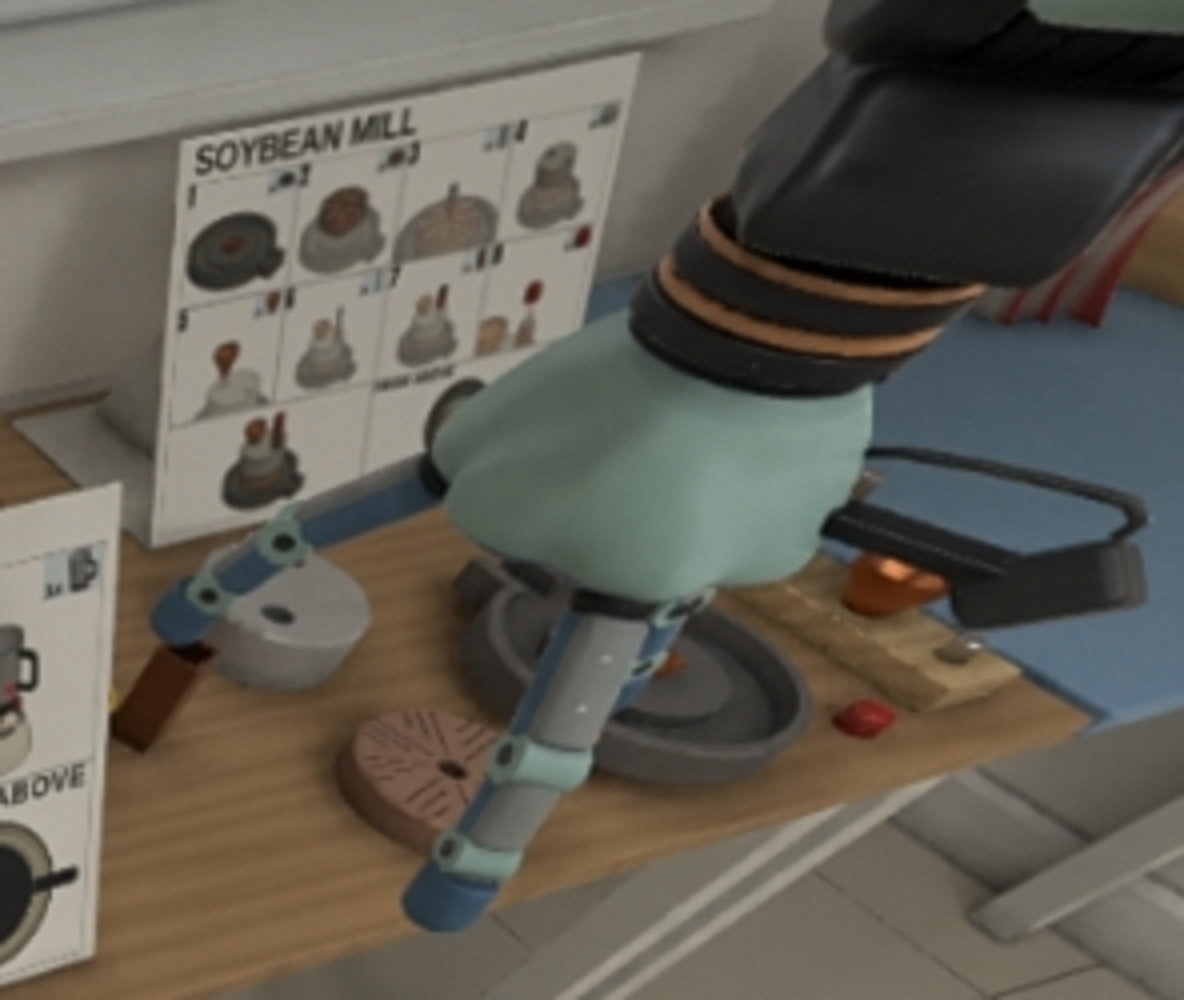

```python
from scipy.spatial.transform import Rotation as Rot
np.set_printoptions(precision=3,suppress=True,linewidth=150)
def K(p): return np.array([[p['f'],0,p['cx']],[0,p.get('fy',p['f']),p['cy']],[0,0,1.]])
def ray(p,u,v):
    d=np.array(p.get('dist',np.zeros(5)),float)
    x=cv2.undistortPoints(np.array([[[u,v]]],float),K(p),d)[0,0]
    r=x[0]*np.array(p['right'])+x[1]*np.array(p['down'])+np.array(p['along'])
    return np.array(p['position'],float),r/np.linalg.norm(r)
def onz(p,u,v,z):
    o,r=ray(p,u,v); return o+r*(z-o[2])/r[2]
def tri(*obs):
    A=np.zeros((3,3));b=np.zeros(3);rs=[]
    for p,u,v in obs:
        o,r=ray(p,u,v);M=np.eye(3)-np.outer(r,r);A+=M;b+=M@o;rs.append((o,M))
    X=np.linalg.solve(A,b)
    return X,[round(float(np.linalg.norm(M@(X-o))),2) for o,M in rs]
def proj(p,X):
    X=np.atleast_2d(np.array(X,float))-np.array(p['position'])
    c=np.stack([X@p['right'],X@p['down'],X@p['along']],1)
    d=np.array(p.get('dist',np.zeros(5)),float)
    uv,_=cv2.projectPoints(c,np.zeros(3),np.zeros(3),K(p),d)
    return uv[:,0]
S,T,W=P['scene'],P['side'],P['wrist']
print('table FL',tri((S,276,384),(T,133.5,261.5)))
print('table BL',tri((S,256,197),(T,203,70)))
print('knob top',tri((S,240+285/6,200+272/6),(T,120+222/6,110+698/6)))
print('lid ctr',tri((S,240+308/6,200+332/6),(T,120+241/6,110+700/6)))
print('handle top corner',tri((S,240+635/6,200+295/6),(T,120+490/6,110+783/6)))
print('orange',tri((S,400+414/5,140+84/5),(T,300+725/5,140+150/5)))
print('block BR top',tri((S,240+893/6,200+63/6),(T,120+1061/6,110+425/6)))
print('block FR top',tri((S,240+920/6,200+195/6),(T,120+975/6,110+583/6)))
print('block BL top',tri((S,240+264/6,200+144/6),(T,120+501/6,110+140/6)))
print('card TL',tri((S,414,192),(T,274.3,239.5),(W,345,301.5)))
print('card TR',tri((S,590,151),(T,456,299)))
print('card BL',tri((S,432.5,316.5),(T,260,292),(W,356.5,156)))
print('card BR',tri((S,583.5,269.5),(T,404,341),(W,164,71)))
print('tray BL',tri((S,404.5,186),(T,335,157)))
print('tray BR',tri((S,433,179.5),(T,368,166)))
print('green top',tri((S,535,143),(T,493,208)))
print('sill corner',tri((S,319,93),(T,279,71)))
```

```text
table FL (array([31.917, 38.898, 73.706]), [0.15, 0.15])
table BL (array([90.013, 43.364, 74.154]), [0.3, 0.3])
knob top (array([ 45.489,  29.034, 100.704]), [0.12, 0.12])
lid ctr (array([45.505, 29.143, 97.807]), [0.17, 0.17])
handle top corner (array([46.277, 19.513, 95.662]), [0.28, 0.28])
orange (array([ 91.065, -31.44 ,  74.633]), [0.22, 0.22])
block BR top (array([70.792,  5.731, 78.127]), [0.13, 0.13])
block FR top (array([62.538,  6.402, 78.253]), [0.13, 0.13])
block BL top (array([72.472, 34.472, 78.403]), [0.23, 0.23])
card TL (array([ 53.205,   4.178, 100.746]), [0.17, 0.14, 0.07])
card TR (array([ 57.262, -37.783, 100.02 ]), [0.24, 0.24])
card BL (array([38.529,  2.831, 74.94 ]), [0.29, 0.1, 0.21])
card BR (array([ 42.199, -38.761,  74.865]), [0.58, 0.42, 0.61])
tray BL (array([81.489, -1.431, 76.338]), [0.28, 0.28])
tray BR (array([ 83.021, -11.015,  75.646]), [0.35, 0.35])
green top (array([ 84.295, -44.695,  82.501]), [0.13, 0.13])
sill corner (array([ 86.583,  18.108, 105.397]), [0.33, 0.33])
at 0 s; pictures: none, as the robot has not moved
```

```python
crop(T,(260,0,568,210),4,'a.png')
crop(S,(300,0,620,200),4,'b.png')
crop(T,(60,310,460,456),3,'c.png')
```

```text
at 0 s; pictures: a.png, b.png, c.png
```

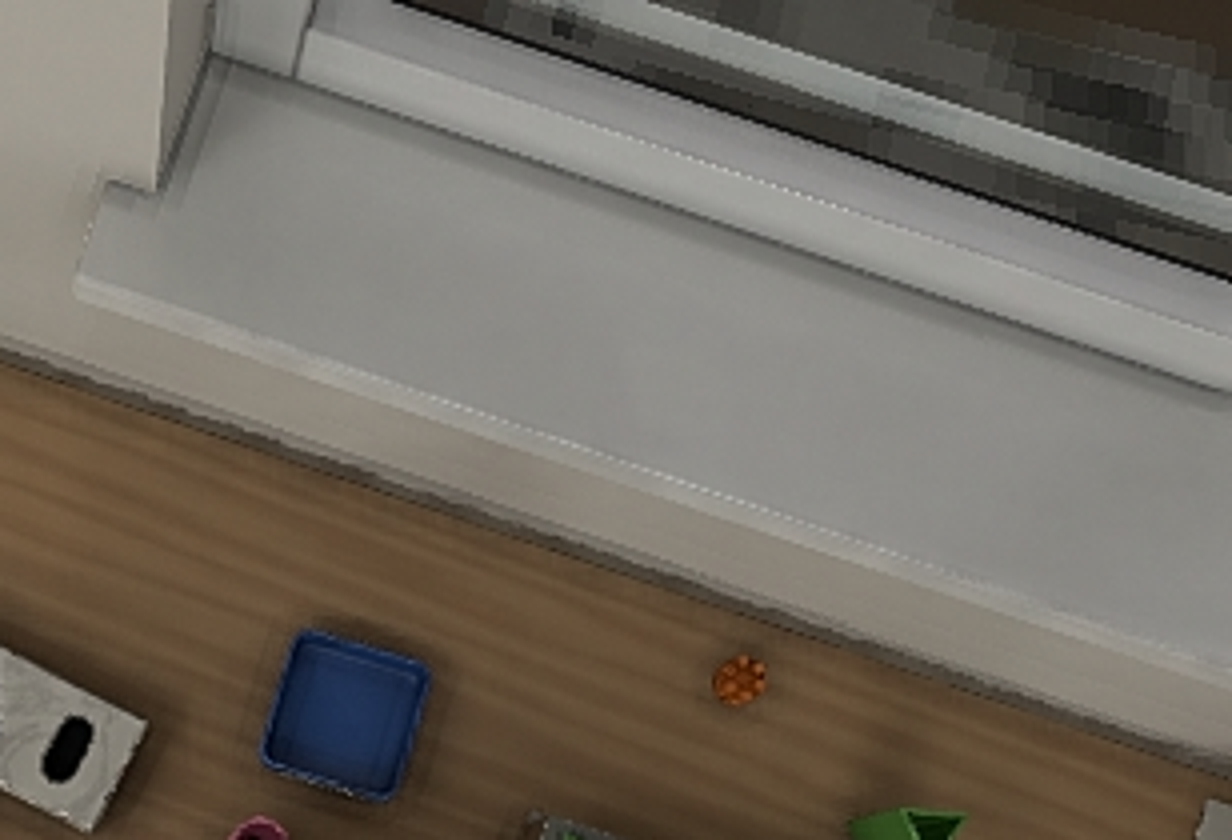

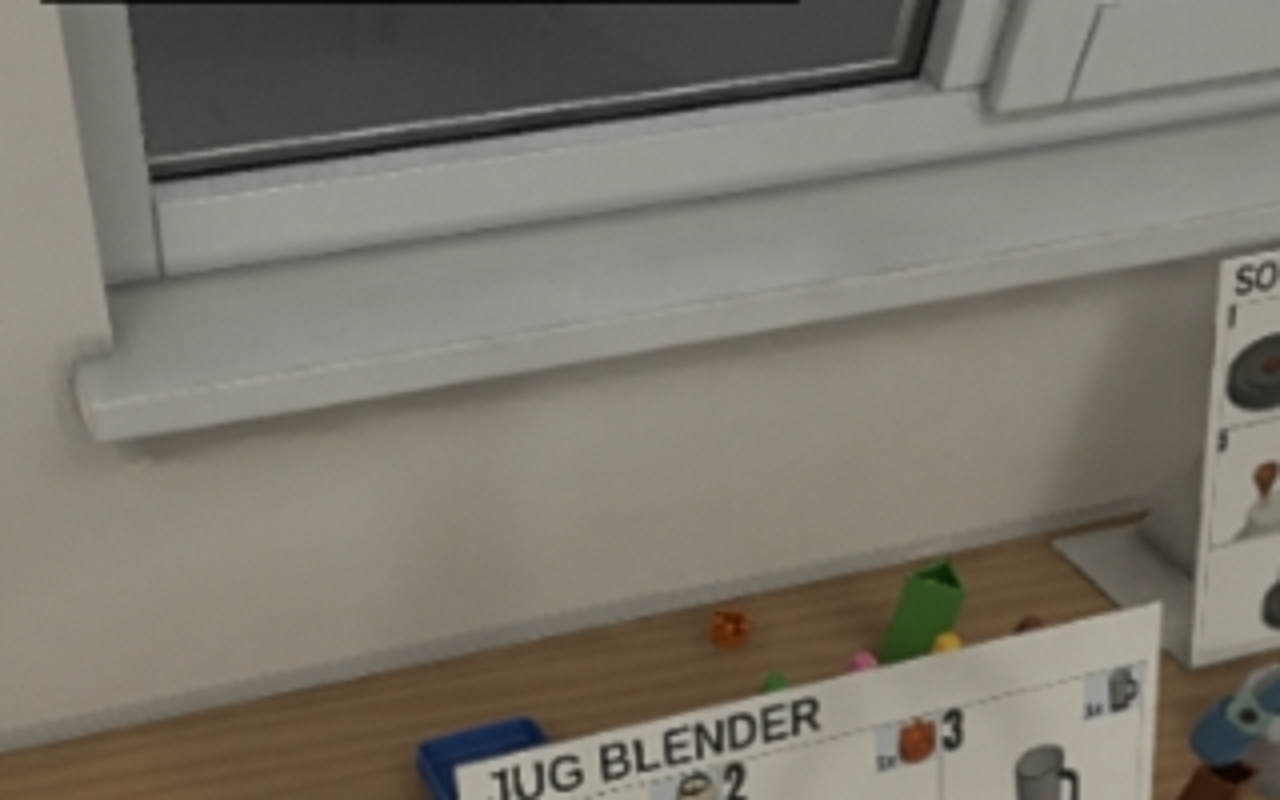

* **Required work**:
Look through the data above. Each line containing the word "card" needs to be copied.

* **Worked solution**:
print('card TL',tri((S,414,192),(T,274.3,239.5),(W,345,301.5)))
print('card TR',tri((S,590,151),(T,456,299)))
print('card BL',tri((S,432.5,316.5),(T,260,292),(W,356.5,156)))
print('card BR',tri((S,583.5,269.5),(T,404,341),(W,164,71)))
card TL (array([ 53.205,   4.178, 100.746]), [0.17, 0.14, 0.07])
card TR (array([ 57.262, -37.783, 100.02 ]), [0.24, 0.24])
card BL (array([38.529,  2.831, 74.94 ]), [0.29, 0.1, 0.21])
card BR (array([ 42.199, -38.761,  74.865]), [0.58, 0.42, 0.61])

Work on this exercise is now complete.